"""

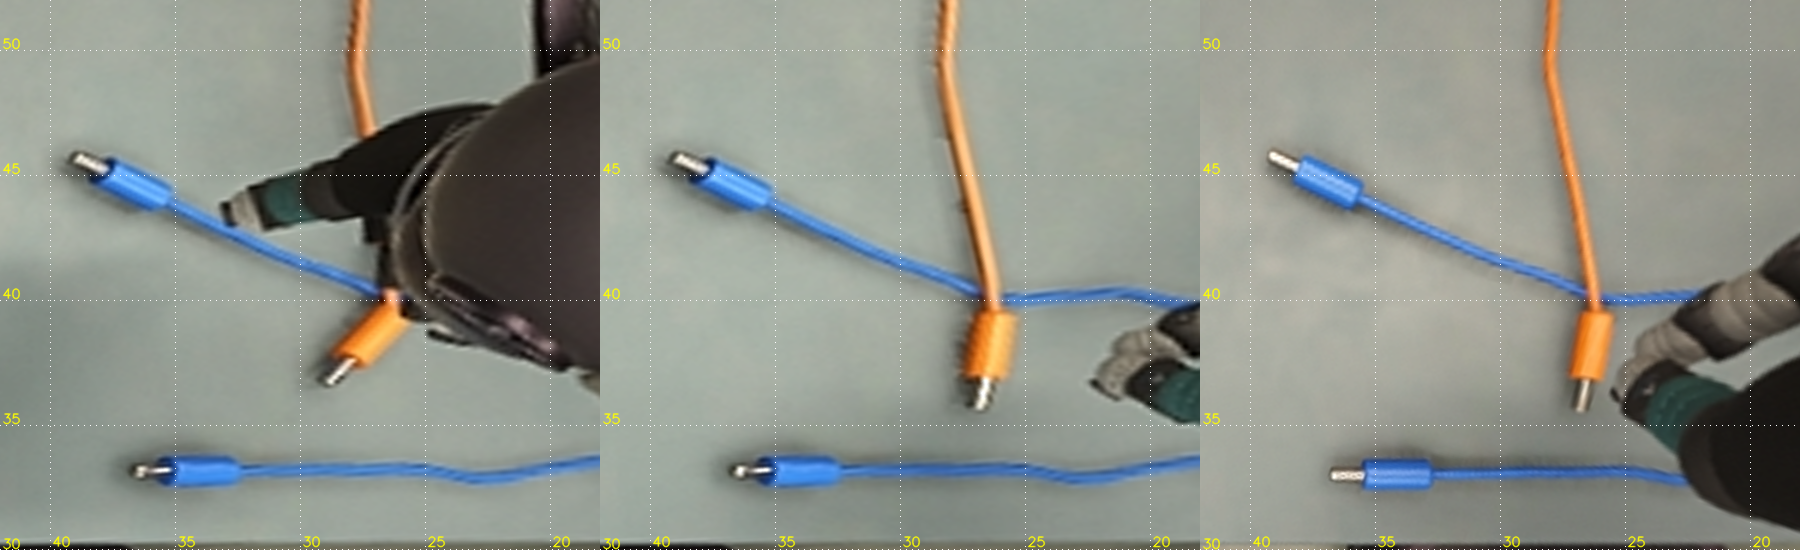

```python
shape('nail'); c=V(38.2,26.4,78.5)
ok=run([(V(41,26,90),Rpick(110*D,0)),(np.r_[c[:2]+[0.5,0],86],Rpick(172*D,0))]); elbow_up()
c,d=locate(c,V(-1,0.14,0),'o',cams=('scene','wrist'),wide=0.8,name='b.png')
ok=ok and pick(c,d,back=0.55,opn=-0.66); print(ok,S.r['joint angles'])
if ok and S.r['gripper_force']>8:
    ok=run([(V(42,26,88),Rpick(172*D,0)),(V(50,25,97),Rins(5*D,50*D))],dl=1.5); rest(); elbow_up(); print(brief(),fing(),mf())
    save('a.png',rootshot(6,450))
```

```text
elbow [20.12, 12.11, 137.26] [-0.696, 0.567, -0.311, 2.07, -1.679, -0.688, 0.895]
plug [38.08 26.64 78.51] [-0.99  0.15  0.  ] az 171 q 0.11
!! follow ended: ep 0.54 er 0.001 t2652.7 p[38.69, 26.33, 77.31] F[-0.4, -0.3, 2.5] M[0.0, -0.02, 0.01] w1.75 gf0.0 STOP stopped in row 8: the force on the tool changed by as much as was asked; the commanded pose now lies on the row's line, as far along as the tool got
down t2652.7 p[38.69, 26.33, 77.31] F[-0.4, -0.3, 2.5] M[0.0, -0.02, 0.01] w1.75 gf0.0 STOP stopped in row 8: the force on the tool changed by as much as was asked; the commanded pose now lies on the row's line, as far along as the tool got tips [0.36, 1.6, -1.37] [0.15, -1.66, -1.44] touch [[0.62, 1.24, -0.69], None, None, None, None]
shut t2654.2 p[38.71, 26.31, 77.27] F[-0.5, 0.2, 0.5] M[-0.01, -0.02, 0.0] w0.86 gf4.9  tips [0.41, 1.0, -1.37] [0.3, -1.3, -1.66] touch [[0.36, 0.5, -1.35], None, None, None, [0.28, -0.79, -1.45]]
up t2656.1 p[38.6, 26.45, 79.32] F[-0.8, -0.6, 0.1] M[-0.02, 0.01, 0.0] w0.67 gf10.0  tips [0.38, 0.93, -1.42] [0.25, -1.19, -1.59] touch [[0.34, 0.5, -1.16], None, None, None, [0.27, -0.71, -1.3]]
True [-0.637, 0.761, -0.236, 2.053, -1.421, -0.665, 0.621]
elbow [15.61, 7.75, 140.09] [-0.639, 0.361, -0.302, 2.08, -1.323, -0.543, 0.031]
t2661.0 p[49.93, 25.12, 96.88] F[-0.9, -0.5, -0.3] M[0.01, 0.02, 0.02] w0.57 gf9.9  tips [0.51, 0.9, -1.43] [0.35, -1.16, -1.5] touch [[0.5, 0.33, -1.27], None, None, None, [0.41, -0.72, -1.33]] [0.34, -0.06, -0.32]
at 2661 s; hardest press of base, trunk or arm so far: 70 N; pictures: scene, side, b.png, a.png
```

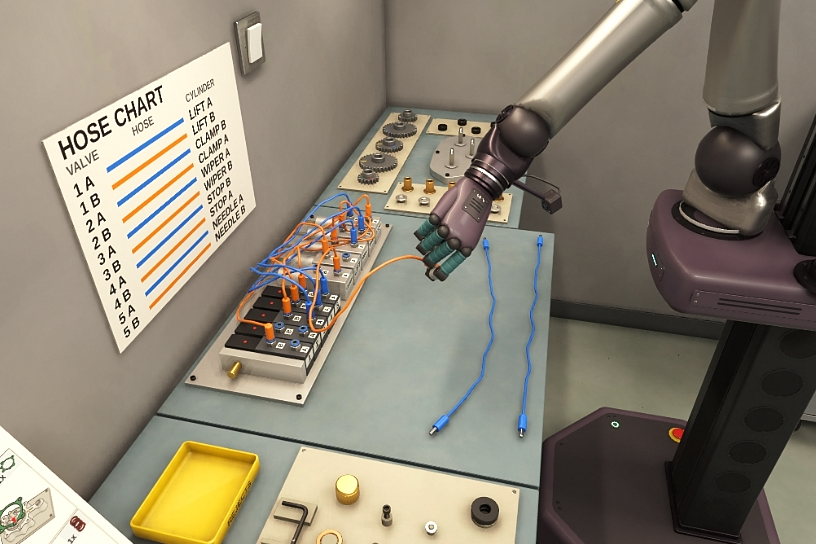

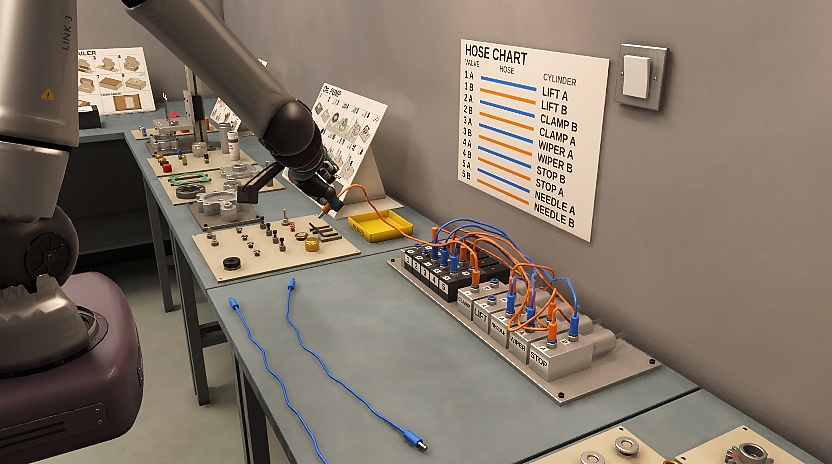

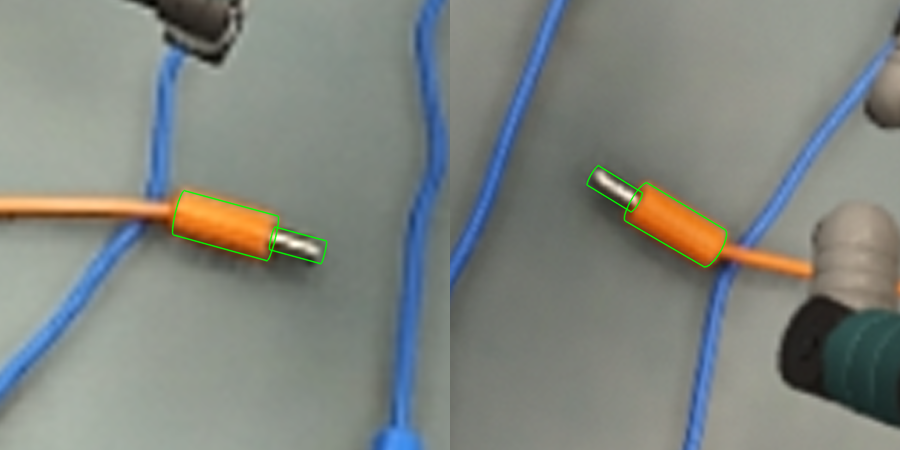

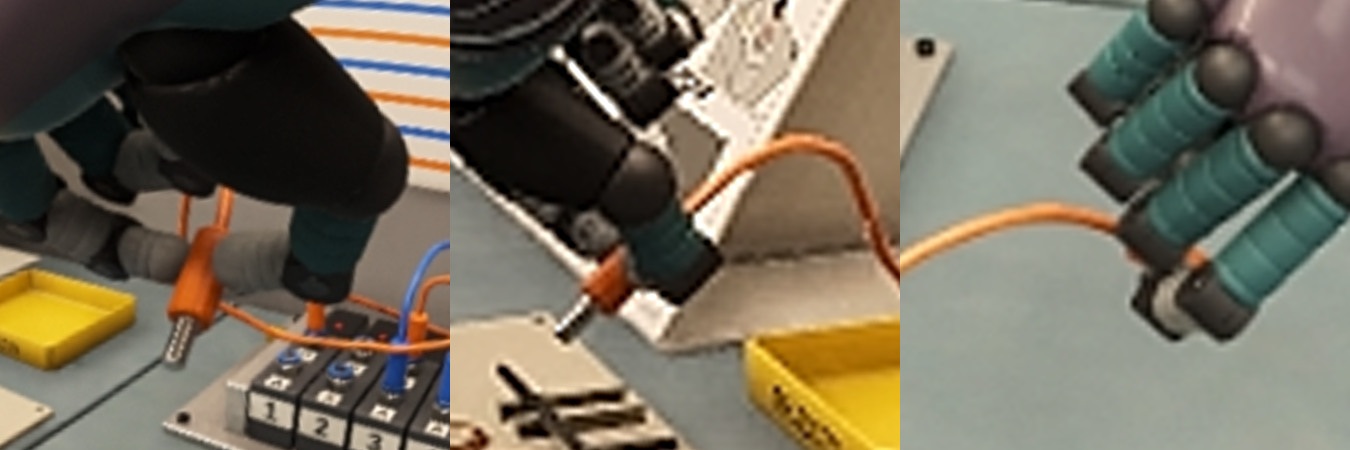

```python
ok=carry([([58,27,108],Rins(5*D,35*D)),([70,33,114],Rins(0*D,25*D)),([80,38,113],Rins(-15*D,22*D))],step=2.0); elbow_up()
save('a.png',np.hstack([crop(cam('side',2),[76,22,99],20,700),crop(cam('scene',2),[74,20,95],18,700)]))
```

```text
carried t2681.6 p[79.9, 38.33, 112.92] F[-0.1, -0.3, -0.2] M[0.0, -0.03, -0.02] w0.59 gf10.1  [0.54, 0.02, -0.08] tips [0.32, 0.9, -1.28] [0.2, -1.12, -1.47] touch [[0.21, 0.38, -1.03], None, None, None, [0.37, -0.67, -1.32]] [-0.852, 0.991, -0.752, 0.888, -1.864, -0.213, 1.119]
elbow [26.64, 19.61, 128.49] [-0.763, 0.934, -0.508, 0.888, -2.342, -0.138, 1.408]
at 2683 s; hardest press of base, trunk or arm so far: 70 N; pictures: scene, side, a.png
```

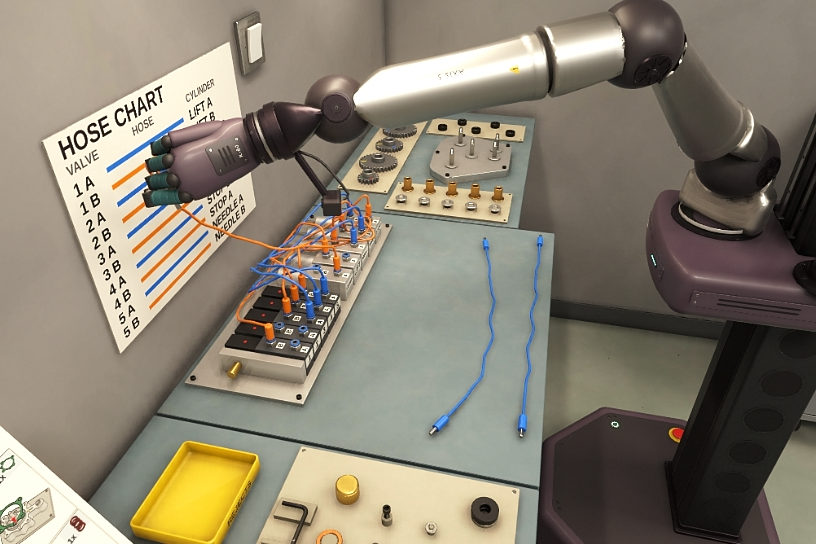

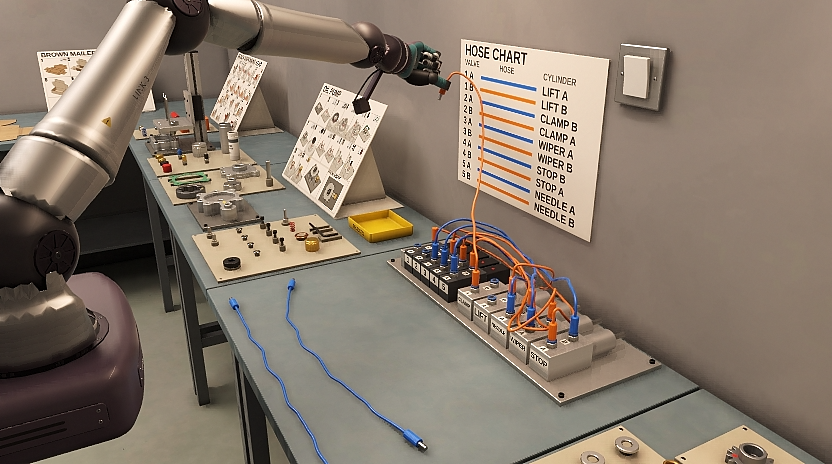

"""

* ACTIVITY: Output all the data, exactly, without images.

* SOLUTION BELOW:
```python
shape('nail'); c=V(38.2,26.4,78.5)
ok=run([(V(41,26,90),Rpick(110*D,0)),(np.r_[c[:2]+[0.5,0],86],Rpick(172*D,0))]); elbow_up()
c,d=locate(c,V(-1,0.14,0),'o',cams=('scene','wrist'),wide=0.8,name='b.png')
ok=ok and pick(c,d,back=0.55,opn=-0.66); print(ok,S.r['joint angles'])
if ok and S.r['gripper_force']>8:
    ok=run([(V(42,26,88),Rpick(172*D,0)),(V(50,25,97),Rins(5*D,50*D))],dl=1.5); rest(); elbow_up(); print(brief(),fing(),mf())
    save('a.png',rootshot(6,450))
```

```text
elbow [20.12, 12.11, 137.26] [-0.696, 0.567, -0.311, 2.07, -1.679, -0.688, 0.895]
plug [38.08 26.64 78.51] [-0.99  0.15  0.  ] az 171 q 0.11
!! follow ended: ep 0.54 er 0.001 t2652.7 p[38.69, 26.33, 77.31] F[-0.4, -0.3, 2.5] M[0.0, -0.02, 0.01] w1.75 gf0.0 STOP stopped in row 8: the force on the tool changed by as much as was asked; the commanded pose now lies on the row's line, as far along as the tool got
down t2652.7 p[38.69, 26.33, 77.31] F[-0.4, -0.3, 2.5] M[0.0, -0.02, 0.01] w1.75 gf0.0 STOP stopped in row 8: the force on the tool changed by as much as was asked; the commanded pose now lies on the row's line, as far along as the tool got tips [0.36, 1.6, -1.37] [0.15, -1.66, -1.44] touch [[0.62, 1.24, -0.69], None, None, None, None]
shut t2654.2 p[38.71, 26.31, 77.27] F[-0.5, 0.2, 0.5] M[-0.01, -0.02, 0.0] w0.86 gf4.9  tips [0.41, 1.0, -1.37] [0.3, -1.3, -1.66] touch [[0.36, 0.5, -1.35], None, None, None, [0.28, -0.79, -1.45]]
up t2656.1 p[38.6, 26.45, 79.32] F[-0.8, -0.6, 0.1] M[-0.02, 0.01, 0.0] w0.67 gf10.0  tips [0.38, 0.93, -1.42] [0.25, -1.19, -1.59] touch [[0.34, 0.5, -1.16], None, None, None, [0.27, -0.71, -1.3]]
True [-0.637, 0.761, -0.236, 2.053, -1.421, -0.665, 0.621]
elbow [15.61, 7.75, 140.09] [-0.639, 0.361, -0.302, 2.08, -1.323, -0.543, 0.031]
t2661.0 p[49.93, 25.12, 96.88] F[-0.9, -0.5, -0.3] M[0.01, 0.02, 0.02] w0.57 gf9.9  tips [0.51, 0.9, -1.43] [0.35, -1.16, -1.5] touch [[0.5, 0.33, -1.27], None, None, None, [0.41, -0.72, -1.33]] [0.34, -0.06, -0.32]
at 2661 s; hardest press of base, trunk or arm so far: 70 N; pictures: scene, side, b.png, a.png
```





```python
ok=carry([([58,27,108],Rins(5*D,35*D)),([70,33,114],Rins(0*D,25*D)),([80,38,113],Rins(-15*D,22*D))],step=2.0); elbow_up()
save('a.png',np.hstack([crop(cam('side',2),[76,22,99],20,700),crop(cam('scene',2),[74,20,95],18,700)]))
```

```text
carried t2681.6 p[79.9, 38.33, 112.92] F[-0.1, -0.3, -0.2] M[0.0, -0.03, -0.02] w0.59 gf10.1  [0.54, 0.02, -0.08] tips [0.32, 0.9, -1.28] [0.2, -1.12, -1.47] touch [[0.21, 0.38, -1.03], None, None, None, [0.37, -0.67, -1.32]] [-0.852, 0.991, -0.752, 0.888, -1.864, -0.213, 1.119]
elbow [26.64, 19.61, 128.49] [-0.763, 0.934, -0.508, 0.888, -2.342, -0.138, 1.408]
at 2683 s; hardest press of base, trunk or arm so far: 70 N; pictures: scene, side, a.png
```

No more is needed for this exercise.